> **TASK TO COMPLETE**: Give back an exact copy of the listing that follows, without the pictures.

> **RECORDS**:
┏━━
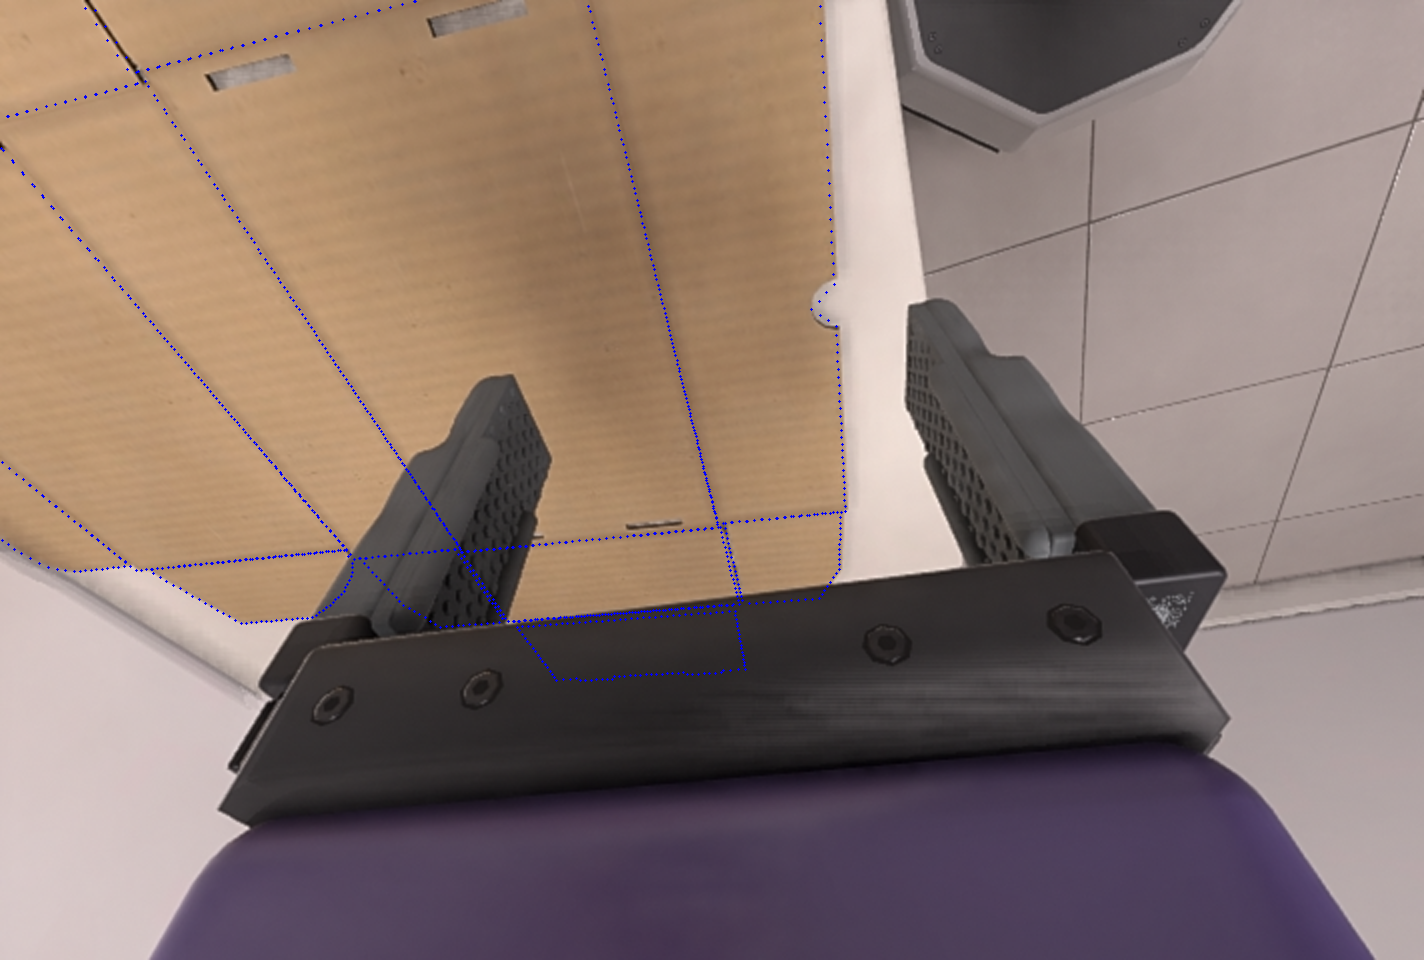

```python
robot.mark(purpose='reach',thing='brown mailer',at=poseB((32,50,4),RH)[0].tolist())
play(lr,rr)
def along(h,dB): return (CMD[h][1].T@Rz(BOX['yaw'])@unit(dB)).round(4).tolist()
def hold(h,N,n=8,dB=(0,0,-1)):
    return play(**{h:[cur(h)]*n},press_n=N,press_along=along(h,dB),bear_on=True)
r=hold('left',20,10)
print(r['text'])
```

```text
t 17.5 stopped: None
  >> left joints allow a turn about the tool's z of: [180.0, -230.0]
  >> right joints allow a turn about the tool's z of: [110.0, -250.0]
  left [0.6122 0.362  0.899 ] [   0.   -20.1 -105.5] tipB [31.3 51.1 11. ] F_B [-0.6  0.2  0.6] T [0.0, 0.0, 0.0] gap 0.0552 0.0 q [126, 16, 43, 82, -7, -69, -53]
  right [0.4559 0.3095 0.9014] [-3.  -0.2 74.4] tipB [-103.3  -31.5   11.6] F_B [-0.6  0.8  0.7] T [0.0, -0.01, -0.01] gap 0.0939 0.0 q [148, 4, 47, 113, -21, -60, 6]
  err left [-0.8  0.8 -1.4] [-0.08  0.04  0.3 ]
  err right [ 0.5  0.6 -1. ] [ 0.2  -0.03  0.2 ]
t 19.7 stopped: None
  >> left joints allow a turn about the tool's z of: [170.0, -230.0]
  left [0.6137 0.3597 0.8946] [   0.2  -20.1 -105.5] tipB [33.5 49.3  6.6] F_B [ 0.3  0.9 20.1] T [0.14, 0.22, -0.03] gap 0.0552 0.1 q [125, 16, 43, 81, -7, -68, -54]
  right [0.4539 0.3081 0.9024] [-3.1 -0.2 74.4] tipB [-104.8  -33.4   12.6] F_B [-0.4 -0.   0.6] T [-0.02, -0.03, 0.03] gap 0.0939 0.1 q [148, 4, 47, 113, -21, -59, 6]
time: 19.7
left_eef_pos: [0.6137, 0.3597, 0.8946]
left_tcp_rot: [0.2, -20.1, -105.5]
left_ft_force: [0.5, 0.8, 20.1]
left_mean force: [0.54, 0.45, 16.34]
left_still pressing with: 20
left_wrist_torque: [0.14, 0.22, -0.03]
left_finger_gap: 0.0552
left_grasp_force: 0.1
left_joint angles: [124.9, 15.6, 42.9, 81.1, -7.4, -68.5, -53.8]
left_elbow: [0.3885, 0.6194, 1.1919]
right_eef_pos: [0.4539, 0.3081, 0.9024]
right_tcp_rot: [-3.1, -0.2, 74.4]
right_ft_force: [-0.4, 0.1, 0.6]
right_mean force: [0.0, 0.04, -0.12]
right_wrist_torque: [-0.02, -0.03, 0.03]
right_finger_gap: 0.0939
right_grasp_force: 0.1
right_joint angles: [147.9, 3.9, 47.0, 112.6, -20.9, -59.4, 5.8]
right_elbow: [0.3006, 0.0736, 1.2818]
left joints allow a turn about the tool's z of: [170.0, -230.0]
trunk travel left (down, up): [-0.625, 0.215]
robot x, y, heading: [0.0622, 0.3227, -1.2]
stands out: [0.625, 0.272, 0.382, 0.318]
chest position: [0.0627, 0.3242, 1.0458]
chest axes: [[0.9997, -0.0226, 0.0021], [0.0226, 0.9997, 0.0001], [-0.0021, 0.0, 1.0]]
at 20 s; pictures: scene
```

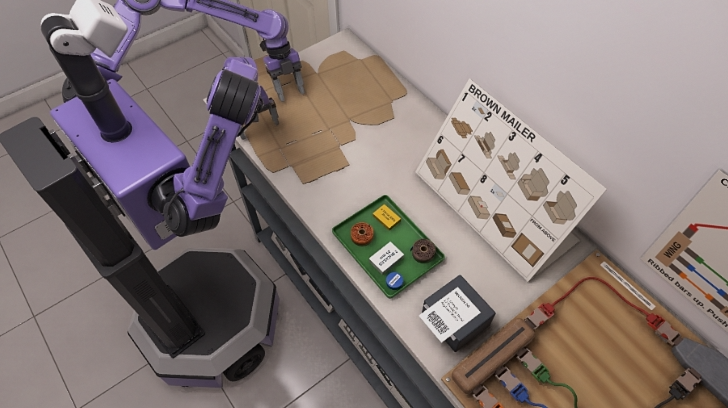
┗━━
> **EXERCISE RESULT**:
```python
robot.mark(purpose='reach',thing='brown mailer',at=poseB((32,50,4),RH)[0].tolist())
play(lr,rr)
def along(h,dB): return (CMD[h][1].T@Rz(BOX['yaw'])@unit(dB)).round(4).tolist()
def hold(h,N,n=8,dB=(0,0,-1)):
    return play(**{h:[cur(h)]*n},press_n=N,press_along=along(h,dB),bear_on=True)
r=hold('left',20,10)
print(r['text'])
```

```text
t 17.5 stopped: None
  >> left joints allow a turn about the tool's z of: [180.0, -230.0]
  >> right joints allow a turn about the tool's z of: [110.0, -250.0]
  left [0.6122 0.362  0.899 ] [   0.   -20.1 -105.5] tipB [31.3 51.1 11. ] F_B [-0.6  0.2  0.6] T [0.0, 0.0, 0.0] gap 0.0552 0.0 q [126, 16, 43, 82, -7, -69, -53]
  right [0.4559 0.3095 0.9014] [-3.  -0.2 74.4] tipB [-103.3  -31.5   11.6] F_B [-0.6  0.8  0.7] T [0.0, -0.01, -0.01] gap 0.0939 0.0 q [148, 4, 47, 113, -21, -60, 6]
  err left [-0.8  0.8 -1.4] [-0.08  0.04  0.3 ]
  err right [ 0.5  0.6 -1. ] [ 0.2  -0.03  0.2 ]
t 19.7 stopped: None
  >> left joints allow a turn about the tool's z of: [170.0, -230.0]
  left [0.6137 0.3597 0.8946] [   0.2  -20.1 -105.5] tipB [33.5 49.3  6.6] F_B [ 0.3  0.9 20.1] T [0.14, 0.22, -0.03] gap 0.0552 0.1 q [125, 16, 43, 81, -7, -68, -54]
  right [0.4539 0.3081 0.9024] [-3.1 -0.2 74.4] tipB [-104.8  -33.4   12.6] F_B [-0.4 -0.   0.6] T [-0.02, -0.03, 0.03] gap 0.0939 0.1 q [148, 4, 47, 113, -21, -59, 6]
time: 19.7
left_eef_pos: [0.6137, 0.3597, 0.8946]
left_tcp_rot: [0.2, -20.1, -105.5]
left_ft_force: [0.5, 0.8, 20.1]
left_mean force: [0.54, 0.45, 16.34]
left_still pressing with: 20
left_wrist_torque: [0.14, 0.22, -0.03]
left_finger_gap: 0.0552
left_grasp_force: 0.1
left_joint angles: [124.9, 15.6, 42.9, 81.1, -7.4, -68.5, -53.8]
left_elbow: [0.3885, 0.6194, 1.1919]
right_eef_pos: [0.4539, 0.3081, 0.9024]
right_tcp_rot: [-3.1, -0.2, 74.4]
right_ft_force: [-0.4, 0.1, 0.6]
right_mean force: [0.0, 0.04, -0.12]
right_wrist_torque: [-0.02, -0.03, 0.03]
right_finger_gap: 0.0939
right_grasp_force: 0.1
right_joint angles: [147.9, 3.9, 47.0, 112.6, -20.9, -59.4, 5.8]
right_elbow: [0.3006, 0.0736, 1.2818]
left joints allow a turn about the tool's z of: [170.0, -230.0]
trunk travel left (down, up): [-0.625, 0.215]
robot x, y, heading: [0.0622, 0.3227, -1.2]
stands out: [0.625, 0.272, 0.382, 0.318]
chest position: [0.0627, 0.3242, 1.0458]
chest axes: [[0.9997, -0.0226, 0.0021], [0.0226, 0.9997, 0.0001], [-0.0021, 0.0, 1.0]]
at 20 s; pictures: scene
```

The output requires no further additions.